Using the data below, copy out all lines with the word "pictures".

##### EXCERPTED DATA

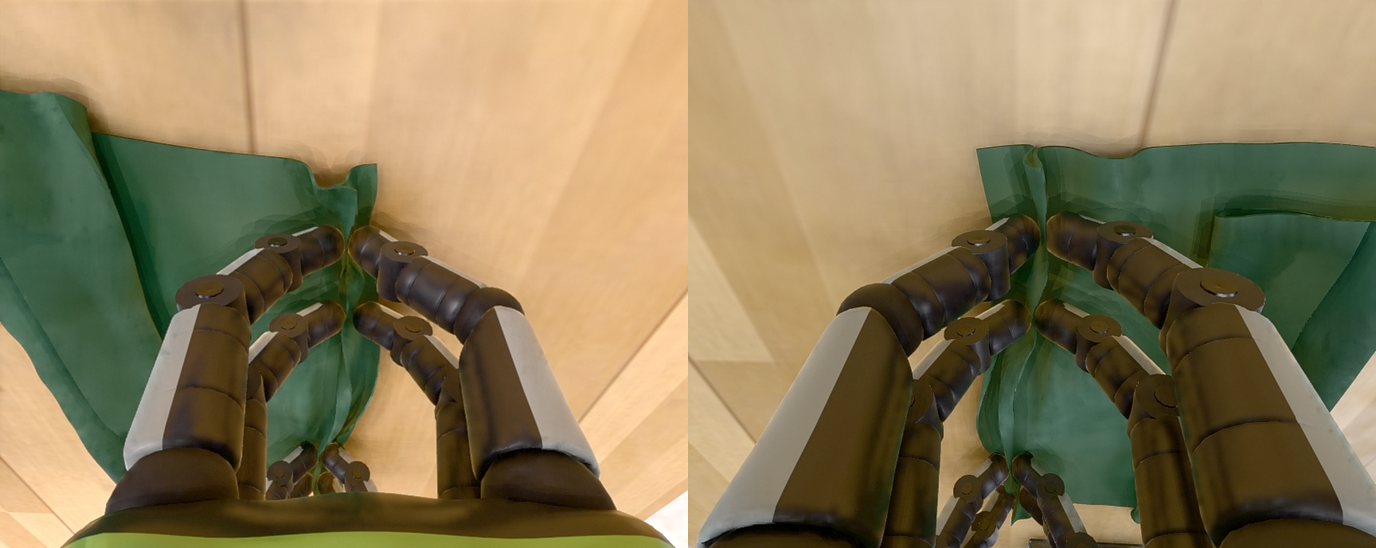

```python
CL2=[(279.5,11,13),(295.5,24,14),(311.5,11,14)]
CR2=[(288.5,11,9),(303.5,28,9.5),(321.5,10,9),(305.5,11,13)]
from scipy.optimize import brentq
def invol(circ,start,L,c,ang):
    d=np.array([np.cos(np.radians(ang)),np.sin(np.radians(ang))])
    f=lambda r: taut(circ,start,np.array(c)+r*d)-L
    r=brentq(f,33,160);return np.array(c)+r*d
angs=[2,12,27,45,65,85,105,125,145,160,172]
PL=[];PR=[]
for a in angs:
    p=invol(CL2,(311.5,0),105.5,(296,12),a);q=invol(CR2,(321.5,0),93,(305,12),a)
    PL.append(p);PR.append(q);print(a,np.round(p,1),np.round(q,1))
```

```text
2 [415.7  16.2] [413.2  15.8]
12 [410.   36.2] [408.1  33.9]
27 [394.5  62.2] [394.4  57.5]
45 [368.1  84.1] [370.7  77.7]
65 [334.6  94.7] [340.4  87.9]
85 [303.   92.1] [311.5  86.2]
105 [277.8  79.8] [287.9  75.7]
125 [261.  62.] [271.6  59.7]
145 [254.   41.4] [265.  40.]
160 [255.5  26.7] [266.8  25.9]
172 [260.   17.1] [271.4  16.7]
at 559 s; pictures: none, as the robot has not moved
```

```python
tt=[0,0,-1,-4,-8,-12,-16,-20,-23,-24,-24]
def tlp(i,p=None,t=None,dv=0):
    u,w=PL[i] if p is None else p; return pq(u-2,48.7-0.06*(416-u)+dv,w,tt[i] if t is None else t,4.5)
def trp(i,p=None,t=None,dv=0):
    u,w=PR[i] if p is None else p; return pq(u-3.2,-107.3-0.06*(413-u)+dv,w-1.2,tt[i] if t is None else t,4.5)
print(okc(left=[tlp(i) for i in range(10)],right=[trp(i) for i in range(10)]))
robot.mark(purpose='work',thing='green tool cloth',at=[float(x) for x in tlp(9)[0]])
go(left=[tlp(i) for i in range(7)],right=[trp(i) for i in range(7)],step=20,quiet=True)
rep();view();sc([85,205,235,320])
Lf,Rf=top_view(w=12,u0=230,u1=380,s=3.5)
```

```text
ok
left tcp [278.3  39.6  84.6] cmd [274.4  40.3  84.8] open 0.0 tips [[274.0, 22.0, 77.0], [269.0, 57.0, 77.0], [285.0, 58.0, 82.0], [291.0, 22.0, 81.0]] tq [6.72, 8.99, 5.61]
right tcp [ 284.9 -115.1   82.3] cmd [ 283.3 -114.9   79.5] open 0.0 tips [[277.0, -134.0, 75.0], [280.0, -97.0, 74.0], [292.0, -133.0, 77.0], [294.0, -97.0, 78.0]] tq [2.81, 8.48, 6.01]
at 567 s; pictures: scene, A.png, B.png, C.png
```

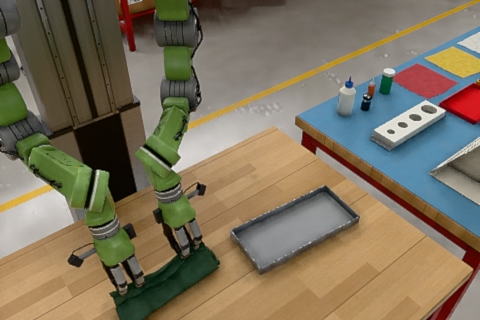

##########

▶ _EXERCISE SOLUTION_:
at 559 s; pictures: none, as the robot has not moved
at 567 s; pictures: scene, A.png, B.png, C.png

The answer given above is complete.